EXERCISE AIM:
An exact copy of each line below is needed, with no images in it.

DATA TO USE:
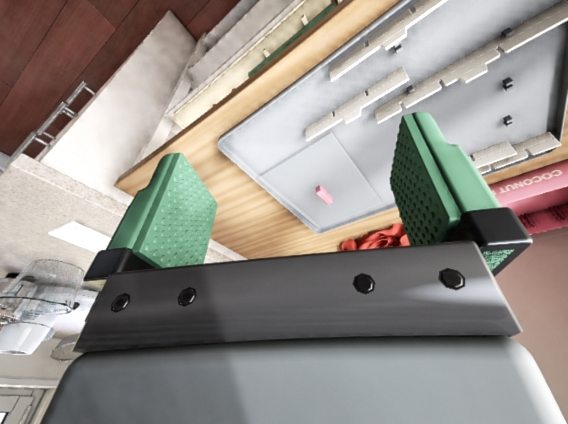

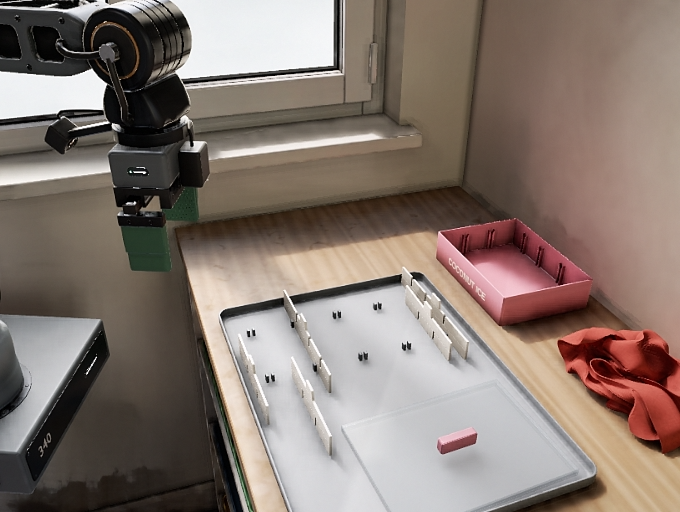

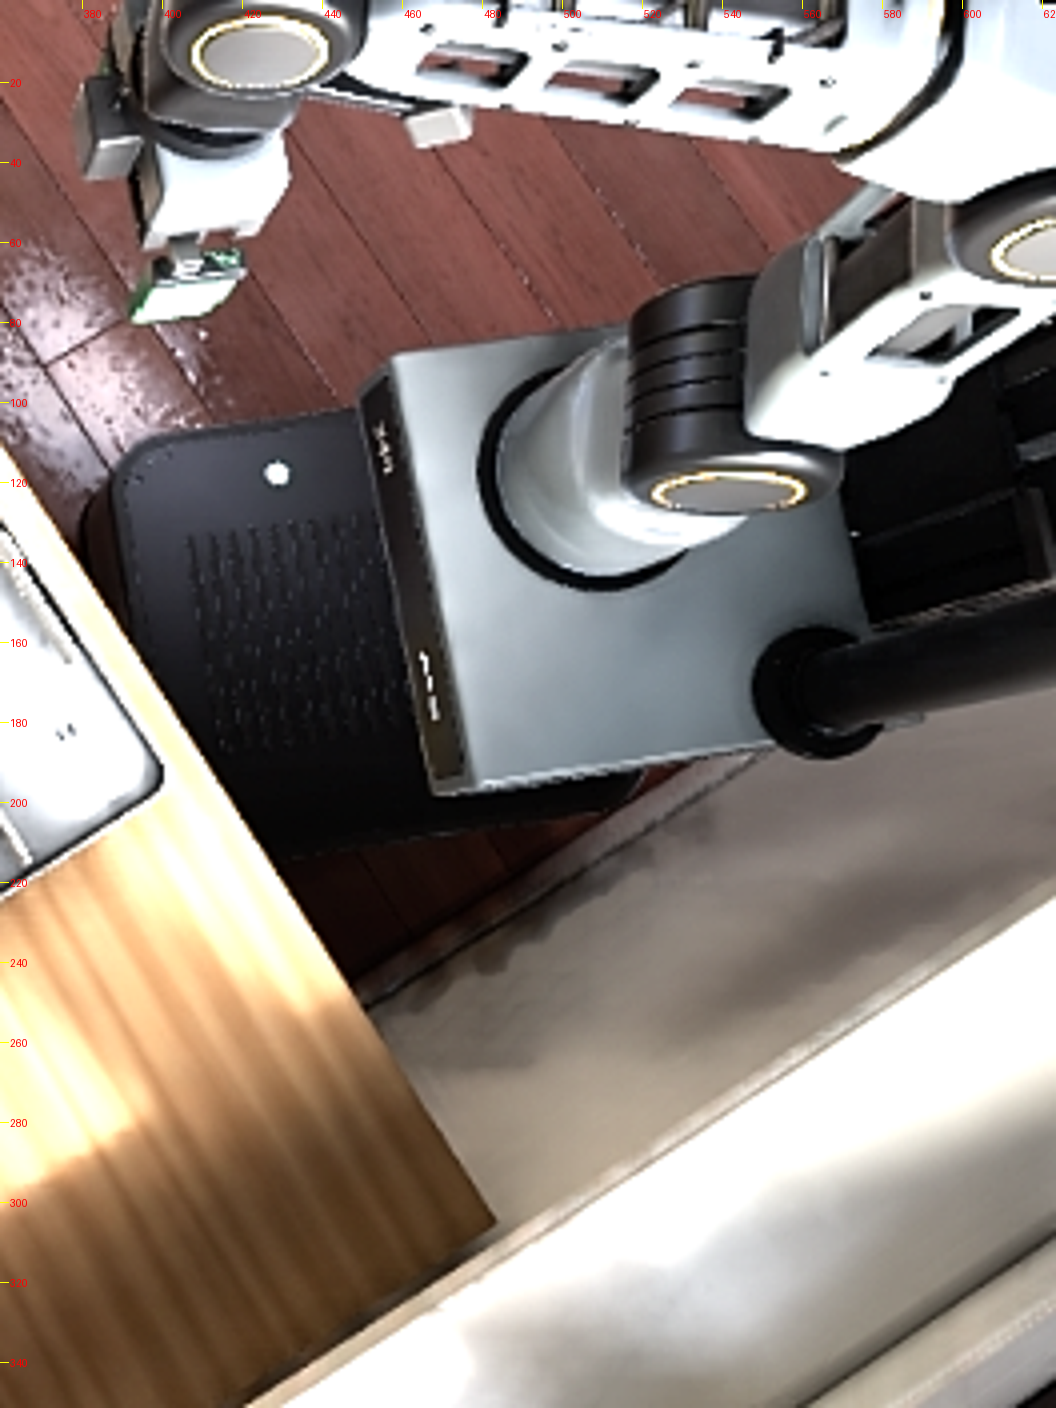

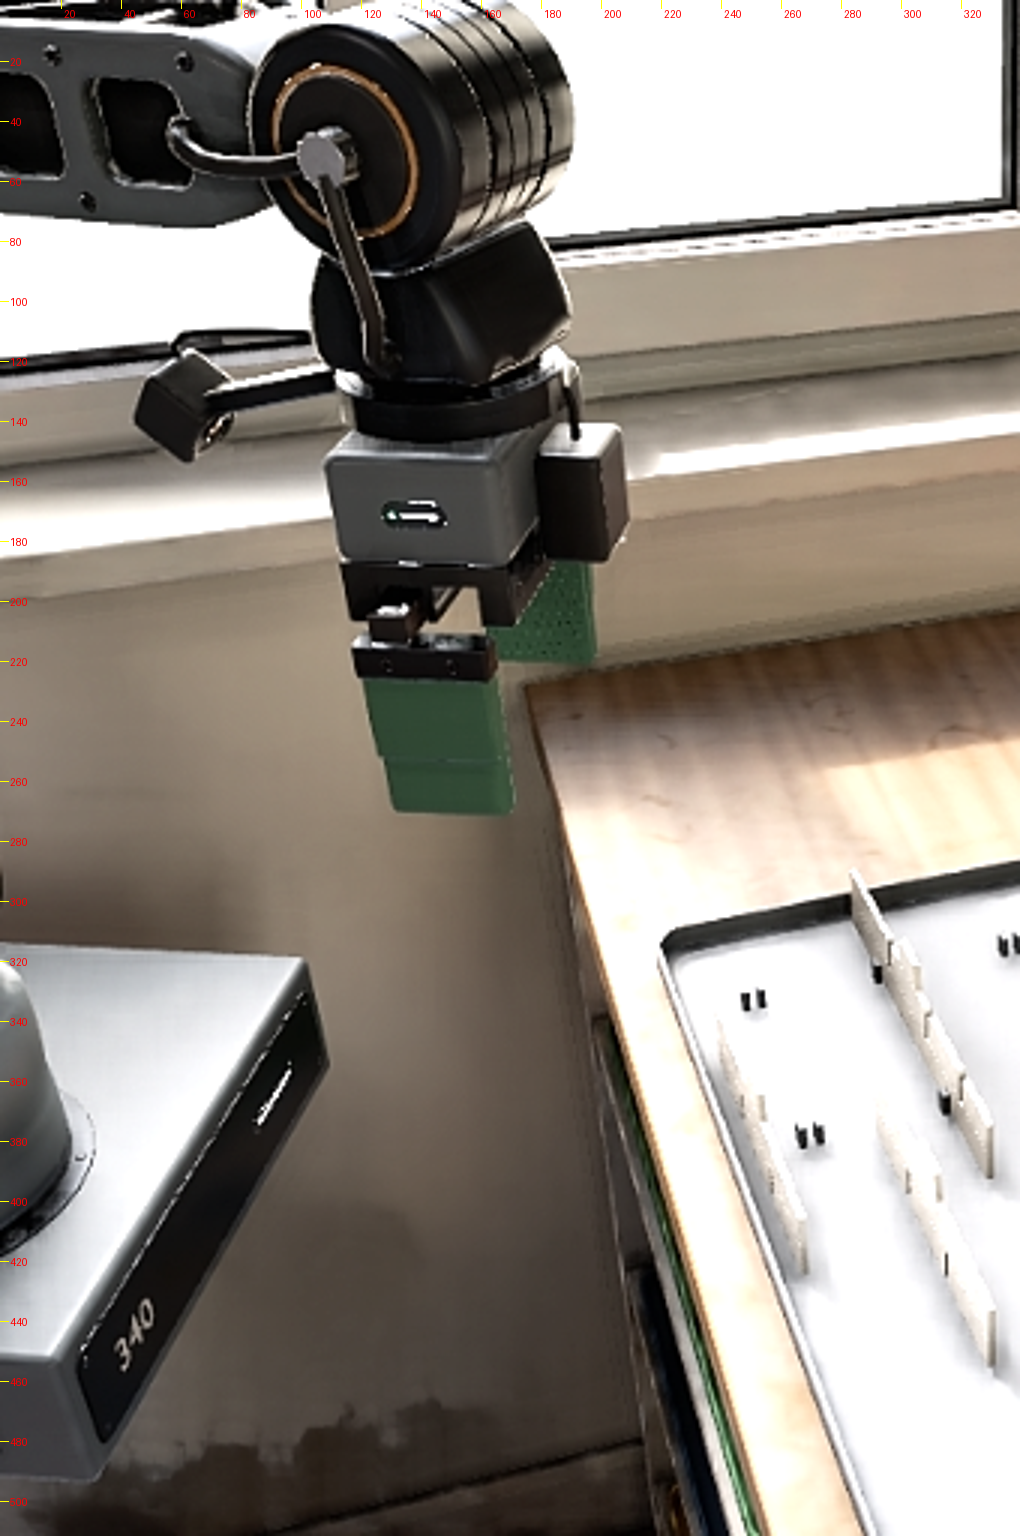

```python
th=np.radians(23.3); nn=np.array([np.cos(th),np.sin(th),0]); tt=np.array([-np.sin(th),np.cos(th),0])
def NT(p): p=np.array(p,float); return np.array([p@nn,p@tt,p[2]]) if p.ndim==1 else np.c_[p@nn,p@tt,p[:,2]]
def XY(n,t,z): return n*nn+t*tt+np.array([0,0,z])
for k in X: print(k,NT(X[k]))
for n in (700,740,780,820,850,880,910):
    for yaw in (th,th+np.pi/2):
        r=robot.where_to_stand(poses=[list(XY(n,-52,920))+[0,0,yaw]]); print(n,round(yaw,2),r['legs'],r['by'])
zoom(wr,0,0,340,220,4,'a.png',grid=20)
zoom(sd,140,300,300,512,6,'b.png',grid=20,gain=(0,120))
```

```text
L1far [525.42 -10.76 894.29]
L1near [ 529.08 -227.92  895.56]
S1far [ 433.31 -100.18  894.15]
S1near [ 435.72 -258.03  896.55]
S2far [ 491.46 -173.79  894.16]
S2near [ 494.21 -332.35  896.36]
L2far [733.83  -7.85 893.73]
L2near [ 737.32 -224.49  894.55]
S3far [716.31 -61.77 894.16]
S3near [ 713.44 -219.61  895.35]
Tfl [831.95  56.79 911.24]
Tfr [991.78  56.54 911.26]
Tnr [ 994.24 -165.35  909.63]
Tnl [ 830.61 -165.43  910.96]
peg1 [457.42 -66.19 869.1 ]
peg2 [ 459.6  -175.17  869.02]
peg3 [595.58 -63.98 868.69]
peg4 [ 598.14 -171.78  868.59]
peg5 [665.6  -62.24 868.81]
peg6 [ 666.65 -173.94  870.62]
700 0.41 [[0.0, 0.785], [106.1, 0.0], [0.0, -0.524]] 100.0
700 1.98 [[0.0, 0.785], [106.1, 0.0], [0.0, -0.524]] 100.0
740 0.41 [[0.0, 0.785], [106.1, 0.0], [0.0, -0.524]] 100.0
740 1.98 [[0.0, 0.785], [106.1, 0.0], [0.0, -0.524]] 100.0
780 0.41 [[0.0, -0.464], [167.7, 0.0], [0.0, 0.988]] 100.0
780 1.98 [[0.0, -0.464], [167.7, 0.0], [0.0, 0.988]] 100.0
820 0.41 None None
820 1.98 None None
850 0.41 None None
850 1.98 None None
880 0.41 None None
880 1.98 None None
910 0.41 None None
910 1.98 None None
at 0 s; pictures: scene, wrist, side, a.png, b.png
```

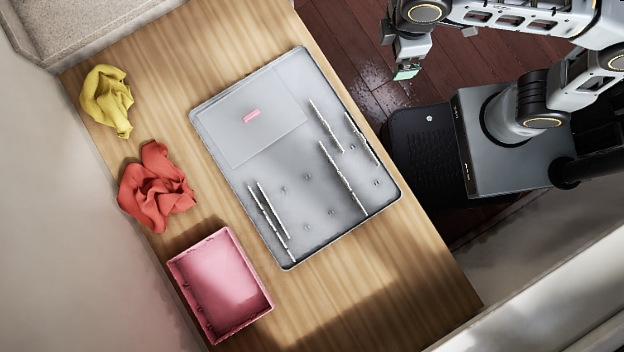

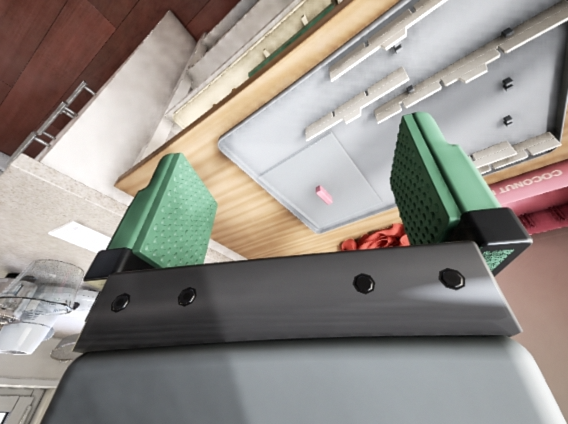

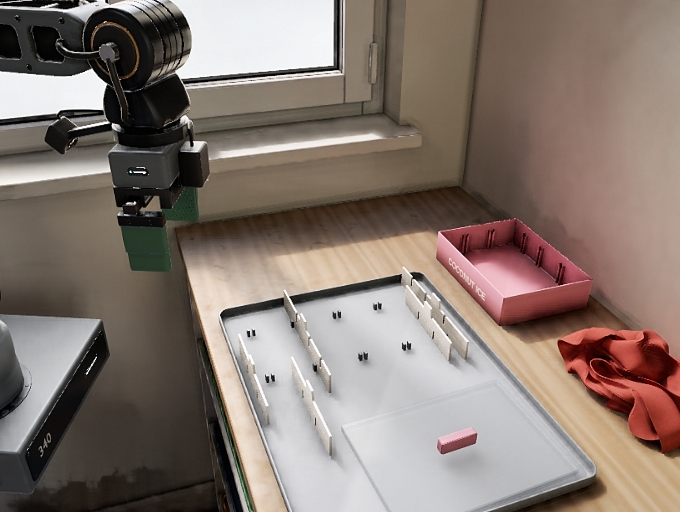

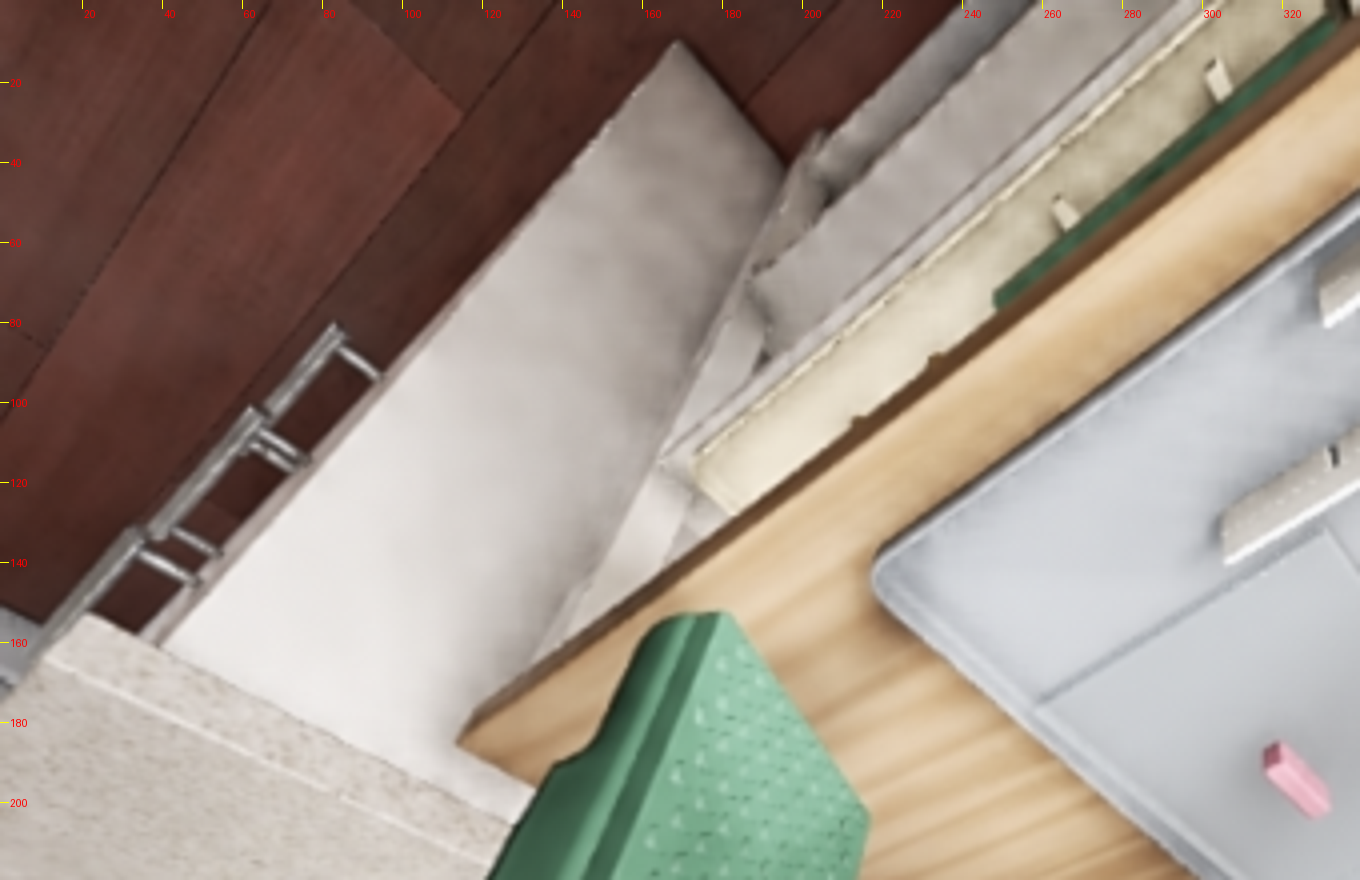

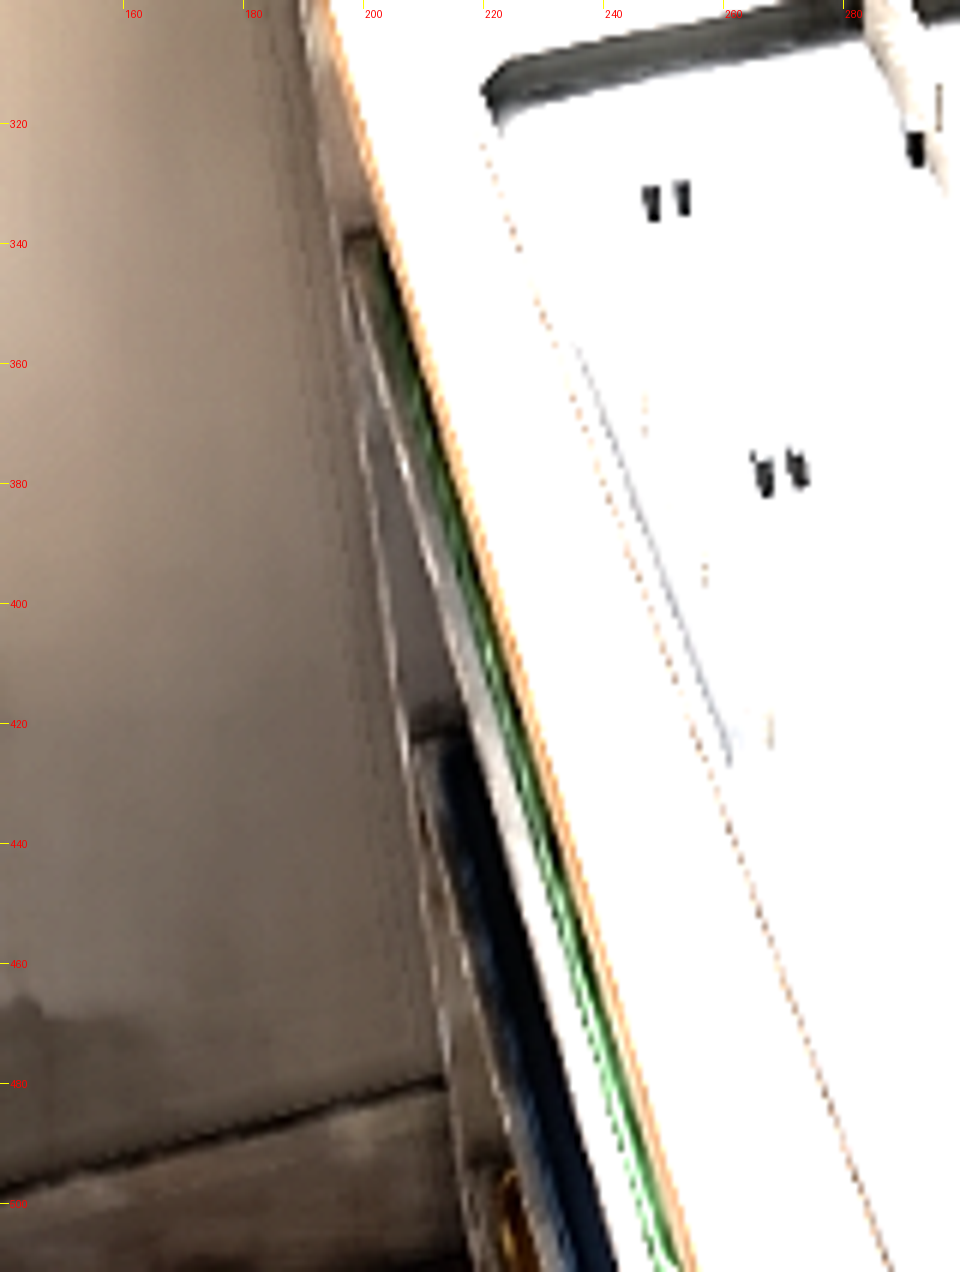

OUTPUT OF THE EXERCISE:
```python
th=np.radians(23.3); nn=np.array([np.cos(th),np.sin(th),0]); tt=np.array([-np.sin(th),np.cos(th),0])
def NT(p): p=np.array(p,float); return np.array([p@nn,p@tt,p[2]]) if p.ndim==1 else np.c_[p@nn,p@tt,p[:,2]]
def XY(n,t,z): return n*nn+t*tt+np.array([0,0,z])
for k in X: print(k,NT(X[k]))
for n in (700,740,780,820,850,880,910):
    for yaw in (th,th+np.pi/2):
        r=robot.where_to_stand(poses=[list(XY(n,-52,920))+[0,0,yaw]]); print(n,round(yaw,2),r['legs'],r['by'])
zoom(wr,0,0,340,220,4,'a.png',grid=20)
zoom(sd,140,300,300,512,6,'b.png',grid=20,gain=(0,120))
```

```text
L1far [525.42 -10.76 894.29]
L1near [ 529.08 -227.92  895.56]
S1far [ 433.31 -100.18  894.15]
S1near [ 435.72 -258.03  896.55]
S2far [ 491.46 -173.79  894.16]
S2near [ 494.21 -332.35  896.36]
L2far [733.83  -7.85 893.73]
L2near [ 737.32 -224.49  894.55]
S3far [716.31 -61.77 894.16]
S3near [ 713.44 -219.61  895.35]
Tfl [831.95  56.79 911.24]
Tfr [991.78  56.54 911.26]
Tnr [ 994.24 -165.35  909.63]
Tnl [ 830.61 -165.43  910.96]
peg1 [457.42 -66.19 869.1 ]
peg2 [ 459.6  -175.17  869.02]
peg3 [595.58 -63.98 868.69]
peg4 [ 598.14 -171.78  868.59]
peg5 [665.6  -62.24 868.81]
peg6 [ 666.65 -173.94  870.62]
700 0.41 [[0.0, 0.785], [106.1, 0.0], [0.0, -0.524]] 100.0
700 1.98 [[0.0, 0.785], [106.1, 0.0], [0.0, -0.524]] 100.0
740 0.41 [[0.0, 0.785], [106.1, 0.0], [0.0, -0.524]] 100.0
740 1.98 [[0.0, 0.785], [106.1, 0.0], [0.0, -0.524]] 100.0
780 0.41 [[0.0, -0.464], [167.7, 0.0], [0.0, 0.988]] 100.0
780 1.98 [[0.0, -0.464], [167.7, 0.0], [0.0, 0.988]] 100.0
820 0.41 None None
820 1.98 None None
850 0.41 None None
850 1.98 None None
880 0.41 None None
880 1.98 None None
910 0.41 None None
910 1.98 None None
at 0 s; pictures: scene, wrist, side, a.png, b.png
```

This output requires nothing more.